Upside max profit is unbounded; downside max profit is bounded at the strike minus the combined call plus put debit (reached at zero). Max loss equals the combined debit times 100 (reached when the underlying pins to the strike). Two breakevens at strike plus debit and strike minus debit. For the GT straddle priced from the end-of-day chain at a 30-day expiry (ATM IV 54.00%), the computed maximum profit is unbounded per contract and the computed maximum loss is unbounded per contract. Live intraday quotes will differ as the chain moves through the trading session.
What is the breakeven for a GT straddle?
The breakeven for the GT straddle priced on this page is no defined breakeven on the modeled curve at expiration, derived from end-of-day chain premiums. Breakeven is the underlying price at which the strategy's P&L crosses zero ignoring transaction costs and assignment risk. The current GT market-implied 1-standard-deviation expected move is approximately 15.48%; if the move sits well outside the breakeven distance, the structure's risk-reward becomes correspondingly tighter.

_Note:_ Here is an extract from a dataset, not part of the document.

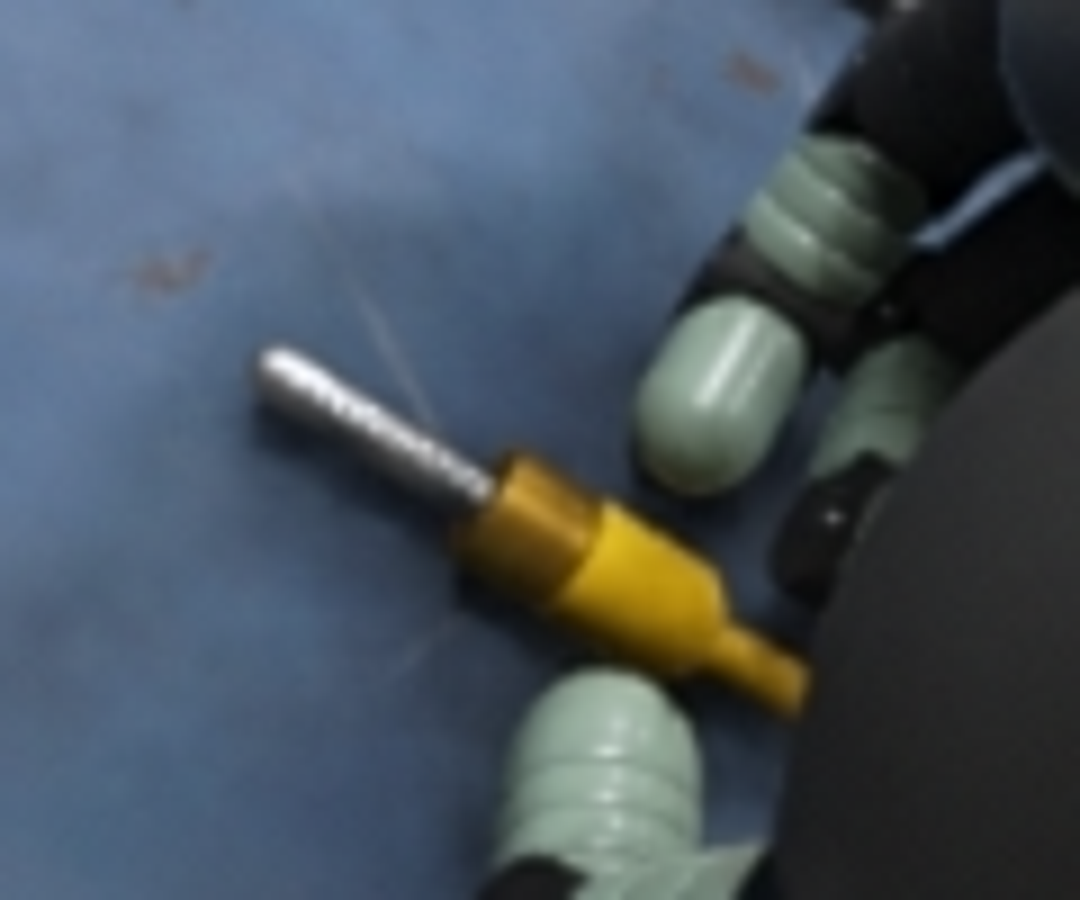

When should you consider a straddle on GT?
Straddles on GT are pure-volatility plays that profit from large moves in either direction; traders typically buy GT straddles ahead of earnings, FDA decisions, or other catalysts where the realized move is expected to exceed the implied move priced into the chain.
How does current GT implied volatility affect this straddle?
GT ATM IV is at 54.00% with IV rank near 10.46%, which is on the low end of its 1-year range. Premium-buying structures (long call, long put, debit spreads) are relatively cheap in this regime; premium-selling structures collect less credit per unit risk.